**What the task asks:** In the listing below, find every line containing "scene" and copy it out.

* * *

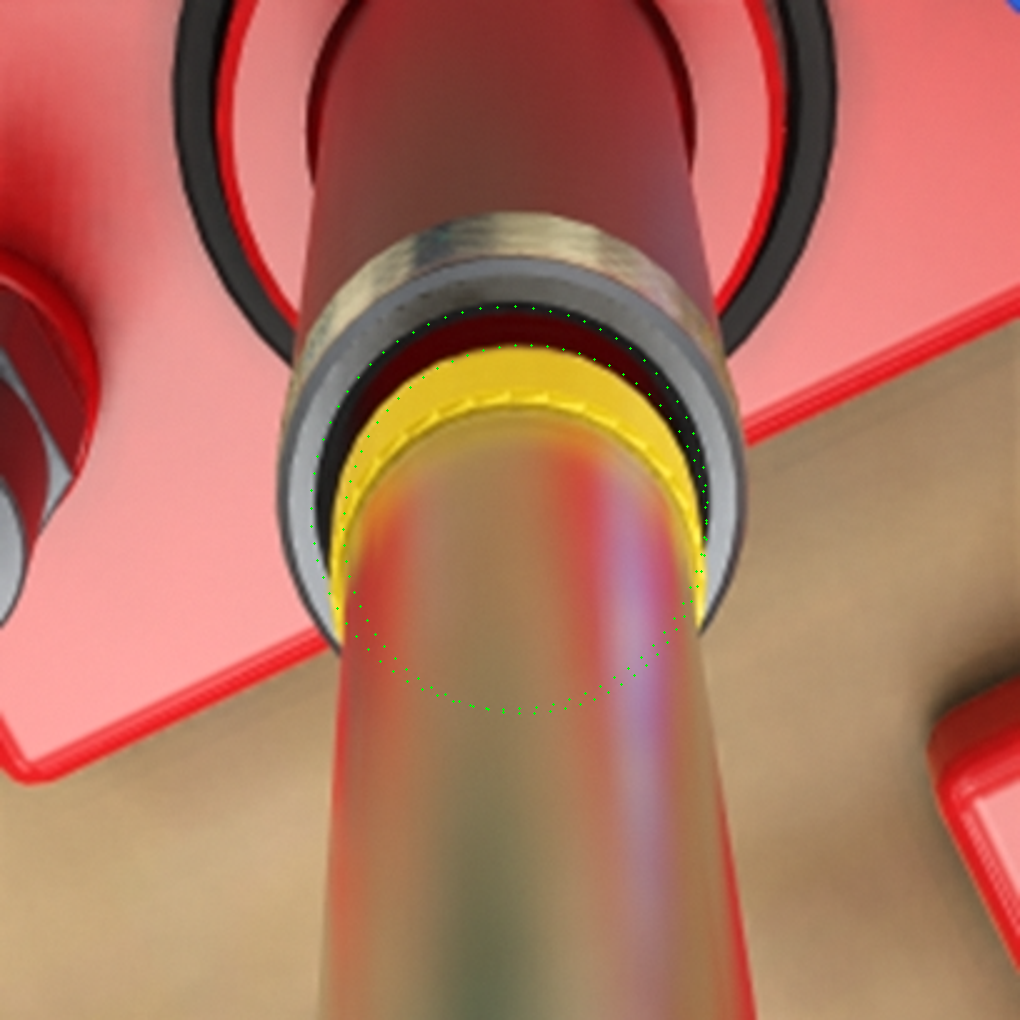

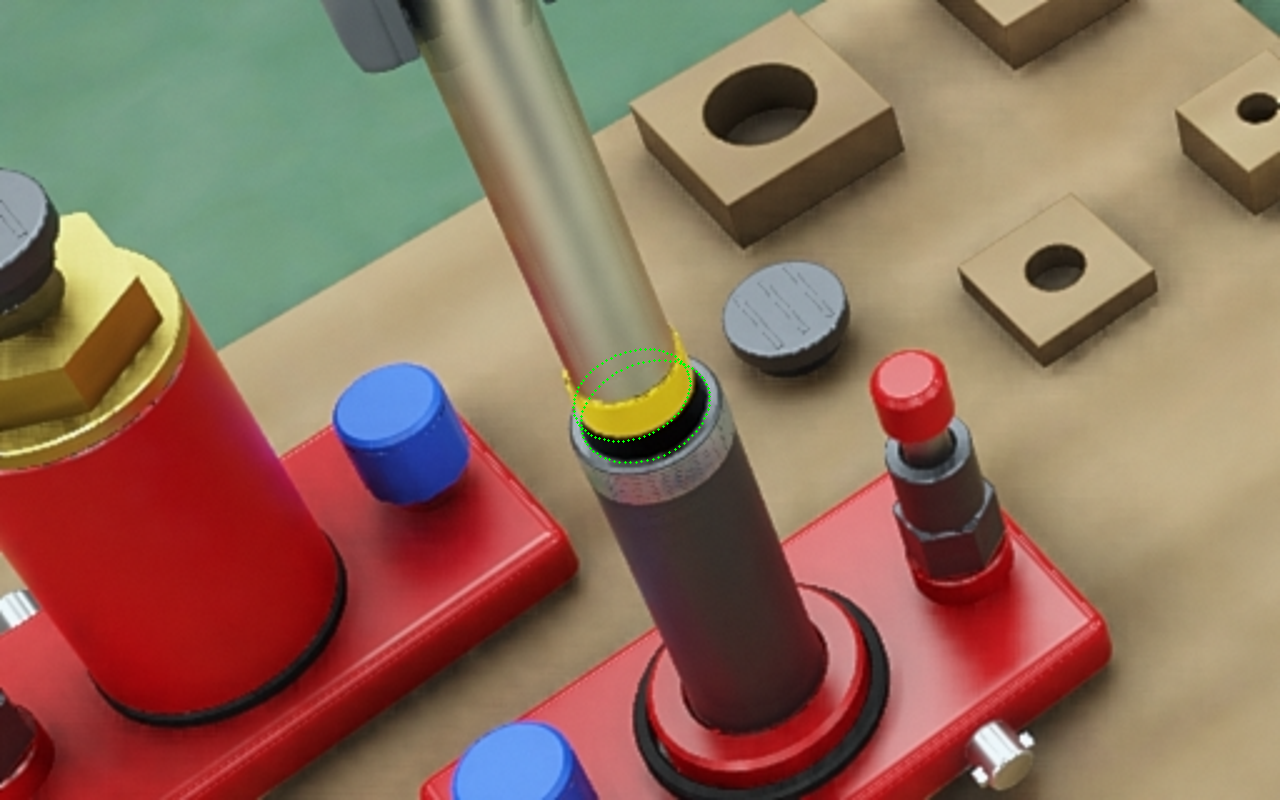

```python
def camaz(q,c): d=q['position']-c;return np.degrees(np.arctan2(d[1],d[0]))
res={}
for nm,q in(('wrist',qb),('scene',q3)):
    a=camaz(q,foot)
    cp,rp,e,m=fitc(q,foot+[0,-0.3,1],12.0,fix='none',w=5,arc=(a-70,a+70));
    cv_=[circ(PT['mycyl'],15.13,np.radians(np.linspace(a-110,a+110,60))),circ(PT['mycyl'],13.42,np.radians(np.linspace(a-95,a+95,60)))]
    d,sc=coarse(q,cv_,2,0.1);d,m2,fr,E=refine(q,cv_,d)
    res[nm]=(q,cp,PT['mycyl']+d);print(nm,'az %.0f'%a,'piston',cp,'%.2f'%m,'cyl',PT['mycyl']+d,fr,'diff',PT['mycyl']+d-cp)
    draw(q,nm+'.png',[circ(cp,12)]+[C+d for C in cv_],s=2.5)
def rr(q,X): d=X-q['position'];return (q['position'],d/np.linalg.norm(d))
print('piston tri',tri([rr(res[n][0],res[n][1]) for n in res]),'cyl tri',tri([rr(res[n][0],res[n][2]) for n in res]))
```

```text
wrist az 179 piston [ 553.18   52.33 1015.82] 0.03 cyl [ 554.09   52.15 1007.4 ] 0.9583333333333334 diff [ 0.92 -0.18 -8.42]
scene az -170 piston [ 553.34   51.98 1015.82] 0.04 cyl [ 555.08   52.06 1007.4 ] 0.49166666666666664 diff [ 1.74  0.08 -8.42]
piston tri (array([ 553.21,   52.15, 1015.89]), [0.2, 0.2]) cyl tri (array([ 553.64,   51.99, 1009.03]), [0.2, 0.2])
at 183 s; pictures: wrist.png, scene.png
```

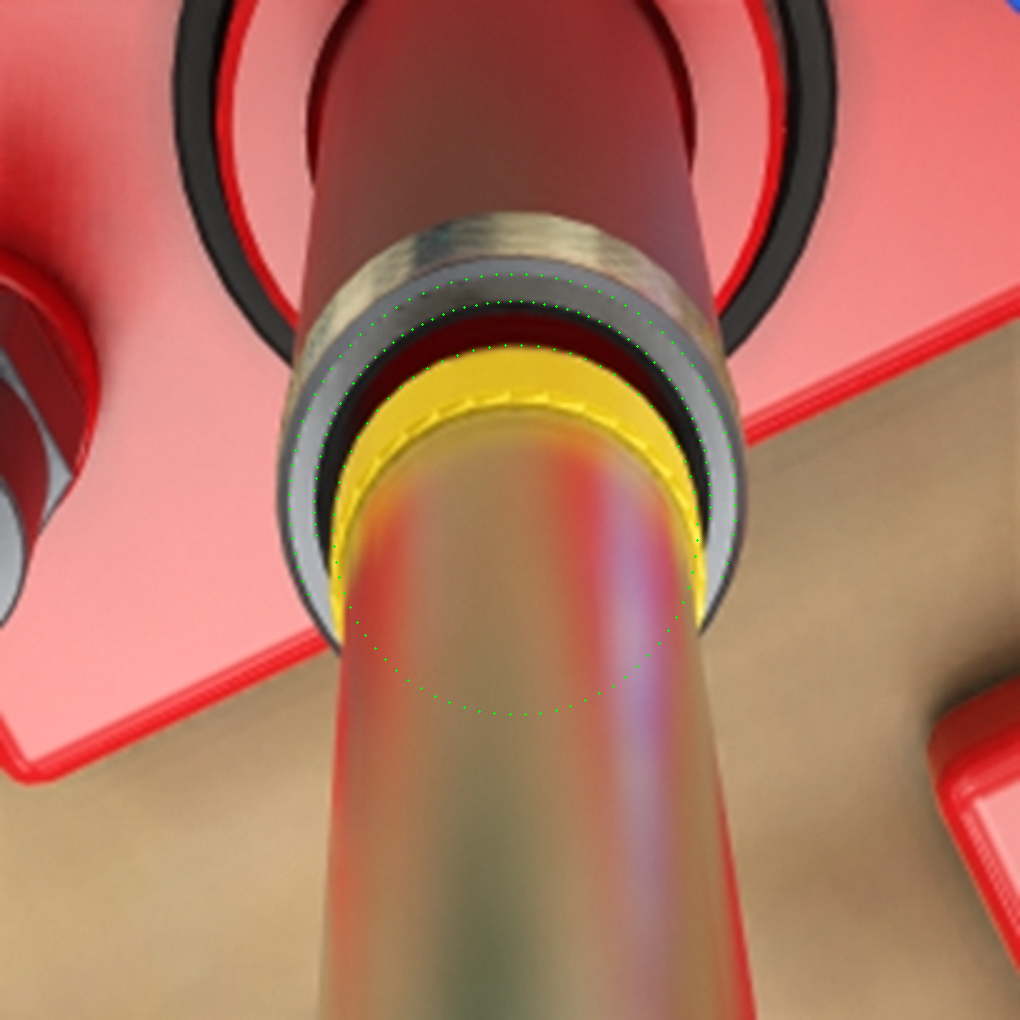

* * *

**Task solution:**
for nm,q in(('wrist',qb),('scene',q3)):
scene az -170 piston [ 553.34   51.98 1015.82] 0.04 cyl [ 555.08   52.06 1007.4 ] 0.49166666666666664 diff [ 1.74  0.08 -8.42]
at 183 s; pictures: wrist.png, scene.png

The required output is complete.